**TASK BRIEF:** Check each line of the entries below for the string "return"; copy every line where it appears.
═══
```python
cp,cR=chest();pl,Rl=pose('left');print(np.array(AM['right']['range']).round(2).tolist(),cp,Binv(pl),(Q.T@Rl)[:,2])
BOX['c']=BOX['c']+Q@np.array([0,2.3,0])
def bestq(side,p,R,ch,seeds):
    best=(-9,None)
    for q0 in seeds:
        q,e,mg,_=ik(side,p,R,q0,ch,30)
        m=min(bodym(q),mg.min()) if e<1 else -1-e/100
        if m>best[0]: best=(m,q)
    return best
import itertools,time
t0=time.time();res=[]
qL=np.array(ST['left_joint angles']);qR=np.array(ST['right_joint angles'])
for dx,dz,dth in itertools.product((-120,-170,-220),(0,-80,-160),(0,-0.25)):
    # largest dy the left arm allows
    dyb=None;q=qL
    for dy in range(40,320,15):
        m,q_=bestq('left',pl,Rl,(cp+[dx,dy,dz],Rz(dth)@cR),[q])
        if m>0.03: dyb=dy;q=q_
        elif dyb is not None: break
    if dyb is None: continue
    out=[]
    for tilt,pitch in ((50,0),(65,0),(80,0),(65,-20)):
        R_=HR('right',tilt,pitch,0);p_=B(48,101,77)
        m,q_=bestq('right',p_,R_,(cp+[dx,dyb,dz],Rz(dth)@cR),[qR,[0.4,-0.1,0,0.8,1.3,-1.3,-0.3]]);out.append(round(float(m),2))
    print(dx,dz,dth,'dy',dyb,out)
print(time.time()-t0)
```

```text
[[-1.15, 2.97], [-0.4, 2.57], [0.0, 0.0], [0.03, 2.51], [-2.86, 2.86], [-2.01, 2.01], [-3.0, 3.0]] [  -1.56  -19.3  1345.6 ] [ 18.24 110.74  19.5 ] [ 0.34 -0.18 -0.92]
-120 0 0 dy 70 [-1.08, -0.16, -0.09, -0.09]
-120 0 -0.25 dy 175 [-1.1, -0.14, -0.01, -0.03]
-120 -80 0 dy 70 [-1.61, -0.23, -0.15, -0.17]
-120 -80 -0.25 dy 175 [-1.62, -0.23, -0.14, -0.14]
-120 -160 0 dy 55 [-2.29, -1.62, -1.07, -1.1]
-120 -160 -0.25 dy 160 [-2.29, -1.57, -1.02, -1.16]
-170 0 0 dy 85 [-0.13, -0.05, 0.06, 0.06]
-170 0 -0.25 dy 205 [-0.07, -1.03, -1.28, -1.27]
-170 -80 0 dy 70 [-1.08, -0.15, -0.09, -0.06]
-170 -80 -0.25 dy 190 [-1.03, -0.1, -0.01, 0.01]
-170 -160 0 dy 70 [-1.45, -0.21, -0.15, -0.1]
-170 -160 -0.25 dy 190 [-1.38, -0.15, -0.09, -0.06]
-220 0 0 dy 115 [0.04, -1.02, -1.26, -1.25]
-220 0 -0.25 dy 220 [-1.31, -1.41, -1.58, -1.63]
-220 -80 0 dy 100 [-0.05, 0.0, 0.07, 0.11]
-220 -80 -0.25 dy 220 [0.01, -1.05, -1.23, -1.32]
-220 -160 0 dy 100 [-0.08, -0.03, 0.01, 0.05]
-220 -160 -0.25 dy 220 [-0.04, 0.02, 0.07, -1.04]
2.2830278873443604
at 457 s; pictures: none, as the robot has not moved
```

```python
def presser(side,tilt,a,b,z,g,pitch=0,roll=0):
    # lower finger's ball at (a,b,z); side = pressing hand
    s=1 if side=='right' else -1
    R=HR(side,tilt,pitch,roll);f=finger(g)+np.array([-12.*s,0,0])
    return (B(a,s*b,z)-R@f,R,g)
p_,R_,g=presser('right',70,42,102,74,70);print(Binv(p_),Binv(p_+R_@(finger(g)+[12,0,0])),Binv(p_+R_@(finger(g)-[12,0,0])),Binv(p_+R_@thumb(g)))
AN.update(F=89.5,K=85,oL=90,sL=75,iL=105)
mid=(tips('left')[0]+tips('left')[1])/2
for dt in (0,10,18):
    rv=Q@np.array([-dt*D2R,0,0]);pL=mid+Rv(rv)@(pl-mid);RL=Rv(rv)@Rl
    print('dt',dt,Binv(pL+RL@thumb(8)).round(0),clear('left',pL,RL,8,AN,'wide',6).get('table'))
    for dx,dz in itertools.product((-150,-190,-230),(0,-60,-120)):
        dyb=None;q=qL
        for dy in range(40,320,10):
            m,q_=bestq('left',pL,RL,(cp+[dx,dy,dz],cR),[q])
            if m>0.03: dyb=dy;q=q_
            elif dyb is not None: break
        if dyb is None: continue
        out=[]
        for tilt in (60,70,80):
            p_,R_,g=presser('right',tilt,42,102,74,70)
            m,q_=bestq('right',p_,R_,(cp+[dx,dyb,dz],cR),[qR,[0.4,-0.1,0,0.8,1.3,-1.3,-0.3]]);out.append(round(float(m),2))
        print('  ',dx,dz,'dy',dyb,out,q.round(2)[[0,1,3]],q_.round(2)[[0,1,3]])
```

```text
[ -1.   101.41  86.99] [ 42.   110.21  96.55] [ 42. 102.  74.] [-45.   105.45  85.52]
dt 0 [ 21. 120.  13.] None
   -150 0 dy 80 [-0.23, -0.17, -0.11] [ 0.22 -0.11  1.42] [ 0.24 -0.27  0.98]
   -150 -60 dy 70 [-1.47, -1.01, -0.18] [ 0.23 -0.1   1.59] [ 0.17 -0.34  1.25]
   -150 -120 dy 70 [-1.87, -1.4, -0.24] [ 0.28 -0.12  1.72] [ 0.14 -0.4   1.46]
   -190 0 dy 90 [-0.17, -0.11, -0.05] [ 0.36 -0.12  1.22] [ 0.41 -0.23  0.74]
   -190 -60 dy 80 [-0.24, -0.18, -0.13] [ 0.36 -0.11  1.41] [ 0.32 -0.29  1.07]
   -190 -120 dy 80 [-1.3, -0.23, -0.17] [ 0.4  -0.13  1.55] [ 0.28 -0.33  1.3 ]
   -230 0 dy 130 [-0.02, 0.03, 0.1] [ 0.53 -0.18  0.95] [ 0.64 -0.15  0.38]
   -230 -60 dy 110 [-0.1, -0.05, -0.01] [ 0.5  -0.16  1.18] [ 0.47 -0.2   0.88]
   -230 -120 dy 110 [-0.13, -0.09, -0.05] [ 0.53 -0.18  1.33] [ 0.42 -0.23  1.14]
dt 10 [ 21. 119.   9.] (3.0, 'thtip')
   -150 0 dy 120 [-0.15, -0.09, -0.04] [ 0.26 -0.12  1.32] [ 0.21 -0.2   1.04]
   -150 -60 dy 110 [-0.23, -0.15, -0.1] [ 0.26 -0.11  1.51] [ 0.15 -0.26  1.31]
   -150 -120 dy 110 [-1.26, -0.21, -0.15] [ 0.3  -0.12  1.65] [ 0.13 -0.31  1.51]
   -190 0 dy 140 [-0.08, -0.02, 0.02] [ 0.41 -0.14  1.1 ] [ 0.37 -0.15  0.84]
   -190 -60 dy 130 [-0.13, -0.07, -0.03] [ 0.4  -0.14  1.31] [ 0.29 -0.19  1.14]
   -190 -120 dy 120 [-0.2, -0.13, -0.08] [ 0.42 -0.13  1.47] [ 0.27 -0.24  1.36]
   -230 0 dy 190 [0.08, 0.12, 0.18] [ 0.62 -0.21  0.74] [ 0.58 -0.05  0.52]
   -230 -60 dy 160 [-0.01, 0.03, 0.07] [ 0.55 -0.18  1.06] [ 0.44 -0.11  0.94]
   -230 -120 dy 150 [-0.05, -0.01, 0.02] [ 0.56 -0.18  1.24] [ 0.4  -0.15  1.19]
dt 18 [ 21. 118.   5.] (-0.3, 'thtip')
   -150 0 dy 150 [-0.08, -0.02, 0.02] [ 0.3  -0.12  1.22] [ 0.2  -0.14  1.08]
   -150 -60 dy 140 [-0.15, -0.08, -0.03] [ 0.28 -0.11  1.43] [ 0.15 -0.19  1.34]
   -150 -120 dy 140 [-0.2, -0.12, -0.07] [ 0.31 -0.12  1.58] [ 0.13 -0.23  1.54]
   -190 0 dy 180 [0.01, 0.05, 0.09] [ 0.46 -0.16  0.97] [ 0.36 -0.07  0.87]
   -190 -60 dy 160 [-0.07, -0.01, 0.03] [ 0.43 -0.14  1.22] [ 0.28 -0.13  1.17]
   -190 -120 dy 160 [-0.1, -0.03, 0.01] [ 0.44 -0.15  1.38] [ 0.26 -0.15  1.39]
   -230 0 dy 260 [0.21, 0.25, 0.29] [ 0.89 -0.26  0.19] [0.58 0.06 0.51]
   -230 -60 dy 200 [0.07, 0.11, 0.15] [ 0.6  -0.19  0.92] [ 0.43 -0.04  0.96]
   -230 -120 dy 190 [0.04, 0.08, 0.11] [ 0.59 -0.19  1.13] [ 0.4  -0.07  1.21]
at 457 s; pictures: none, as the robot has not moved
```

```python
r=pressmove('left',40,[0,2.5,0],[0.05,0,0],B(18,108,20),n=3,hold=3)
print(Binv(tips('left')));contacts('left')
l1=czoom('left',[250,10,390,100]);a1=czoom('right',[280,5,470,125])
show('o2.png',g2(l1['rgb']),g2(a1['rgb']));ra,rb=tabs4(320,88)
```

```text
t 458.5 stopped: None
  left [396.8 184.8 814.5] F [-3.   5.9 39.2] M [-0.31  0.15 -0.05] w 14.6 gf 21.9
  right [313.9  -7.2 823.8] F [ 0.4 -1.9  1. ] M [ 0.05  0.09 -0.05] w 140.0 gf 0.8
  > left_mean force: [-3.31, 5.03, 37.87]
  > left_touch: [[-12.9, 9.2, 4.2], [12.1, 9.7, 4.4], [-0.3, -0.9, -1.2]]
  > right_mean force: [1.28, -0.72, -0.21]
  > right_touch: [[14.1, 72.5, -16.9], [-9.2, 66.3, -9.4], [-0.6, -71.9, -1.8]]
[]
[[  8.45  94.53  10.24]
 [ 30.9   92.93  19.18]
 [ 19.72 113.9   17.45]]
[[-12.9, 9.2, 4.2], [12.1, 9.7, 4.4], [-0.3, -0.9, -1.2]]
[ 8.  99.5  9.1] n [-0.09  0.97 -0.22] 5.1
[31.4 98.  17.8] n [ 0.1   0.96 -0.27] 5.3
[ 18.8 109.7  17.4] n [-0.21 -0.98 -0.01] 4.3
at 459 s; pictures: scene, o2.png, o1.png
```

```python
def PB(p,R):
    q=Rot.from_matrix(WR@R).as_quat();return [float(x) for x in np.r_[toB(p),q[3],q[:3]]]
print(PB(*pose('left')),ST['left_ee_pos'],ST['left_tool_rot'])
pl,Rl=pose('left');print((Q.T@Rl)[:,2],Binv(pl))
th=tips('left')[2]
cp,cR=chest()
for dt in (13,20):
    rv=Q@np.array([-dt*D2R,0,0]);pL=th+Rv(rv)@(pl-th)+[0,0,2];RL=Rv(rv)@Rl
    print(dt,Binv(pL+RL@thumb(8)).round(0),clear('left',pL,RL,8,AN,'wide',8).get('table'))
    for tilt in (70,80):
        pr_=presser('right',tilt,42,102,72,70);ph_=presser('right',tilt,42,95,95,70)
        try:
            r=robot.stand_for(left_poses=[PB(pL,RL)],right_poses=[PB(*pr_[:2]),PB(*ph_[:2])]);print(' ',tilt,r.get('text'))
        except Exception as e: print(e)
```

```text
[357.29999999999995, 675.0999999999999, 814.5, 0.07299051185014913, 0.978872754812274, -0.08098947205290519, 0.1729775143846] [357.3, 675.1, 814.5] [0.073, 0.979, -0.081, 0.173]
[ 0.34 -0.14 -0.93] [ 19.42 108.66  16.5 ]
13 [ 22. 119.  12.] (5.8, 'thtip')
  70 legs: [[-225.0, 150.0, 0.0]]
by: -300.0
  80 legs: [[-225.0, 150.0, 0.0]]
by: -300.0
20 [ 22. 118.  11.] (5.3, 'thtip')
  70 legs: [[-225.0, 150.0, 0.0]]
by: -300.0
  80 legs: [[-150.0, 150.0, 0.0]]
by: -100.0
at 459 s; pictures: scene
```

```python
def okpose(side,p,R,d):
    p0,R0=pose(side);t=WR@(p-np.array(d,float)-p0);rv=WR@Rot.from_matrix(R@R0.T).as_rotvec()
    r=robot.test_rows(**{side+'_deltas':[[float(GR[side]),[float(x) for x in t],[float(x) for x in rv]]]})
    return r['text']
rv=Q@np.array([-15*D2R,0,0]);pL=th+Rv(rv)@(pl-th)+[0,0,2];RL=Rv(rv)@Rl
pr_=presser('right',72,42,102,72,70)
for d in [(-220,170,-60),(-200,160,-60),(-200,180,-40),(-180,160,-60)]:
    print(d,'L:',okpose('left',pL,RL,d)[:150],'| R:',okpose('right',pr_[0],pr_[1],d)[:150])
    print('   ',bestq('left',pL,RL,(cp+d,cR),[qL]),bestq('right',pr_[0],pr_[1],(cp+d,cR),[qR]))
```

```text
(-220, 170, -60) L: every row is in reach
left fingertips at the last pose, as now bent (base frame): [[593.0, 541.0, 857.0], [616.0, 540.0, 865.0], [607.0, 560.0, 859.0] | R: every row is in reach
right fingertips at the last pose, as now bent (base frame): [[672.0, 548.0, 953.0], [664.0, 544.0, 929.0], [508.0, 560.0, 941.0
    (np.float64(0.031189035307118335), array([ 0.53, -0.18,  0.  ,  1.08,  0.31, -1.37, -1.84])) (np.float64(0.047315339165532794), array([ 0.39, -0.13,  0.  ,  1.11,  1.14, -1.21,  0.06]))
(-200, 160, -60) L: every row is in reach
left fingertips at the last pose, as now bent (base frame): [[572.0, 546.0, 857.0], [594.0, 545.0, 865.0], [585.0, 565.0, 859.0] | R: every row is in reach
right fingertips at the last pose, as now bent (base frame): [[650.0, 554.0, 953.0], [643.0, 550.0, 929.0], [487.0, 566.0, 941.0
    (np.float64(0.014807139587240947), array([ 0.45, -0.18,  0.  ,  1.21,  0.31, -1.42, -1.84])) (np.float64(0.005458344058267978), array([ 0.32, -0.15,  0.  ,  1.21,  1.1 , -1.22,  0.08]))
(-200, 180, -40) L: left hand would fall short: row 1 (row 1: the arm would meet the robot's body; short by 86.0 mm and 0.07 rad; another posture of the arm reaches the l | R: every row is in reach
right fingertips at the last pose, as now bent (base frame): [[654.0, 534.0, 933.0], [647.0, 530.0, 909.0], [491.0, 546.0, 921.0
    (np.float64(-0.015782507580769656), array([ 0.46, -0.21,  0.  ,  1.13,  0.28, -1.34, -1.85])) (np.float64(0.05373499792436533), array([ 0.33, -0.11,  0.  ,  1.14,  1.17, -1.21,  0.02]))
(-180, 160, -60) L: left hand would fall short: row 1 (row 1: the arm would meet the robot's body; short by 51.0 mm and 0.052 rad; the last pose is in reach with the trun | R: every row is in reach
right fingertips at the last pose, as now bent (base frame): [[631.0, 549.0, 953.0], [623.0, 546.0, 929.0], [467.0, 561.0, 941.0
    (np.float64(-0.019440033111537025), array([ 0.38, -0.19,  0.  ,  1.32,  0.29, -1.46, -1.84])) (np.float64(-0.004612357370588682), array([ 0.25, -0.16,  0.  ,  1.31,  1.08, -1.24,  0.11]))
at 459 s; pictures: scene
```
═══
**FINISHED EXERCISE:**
    return best
    return (B(a,s*b,z)-R@f,R,g)
    q=Rot.from_matrix(WR@R).as_quat();return [float(x) for x in np.r_[toB(p),q[3],q[:3]]]
    return r['text']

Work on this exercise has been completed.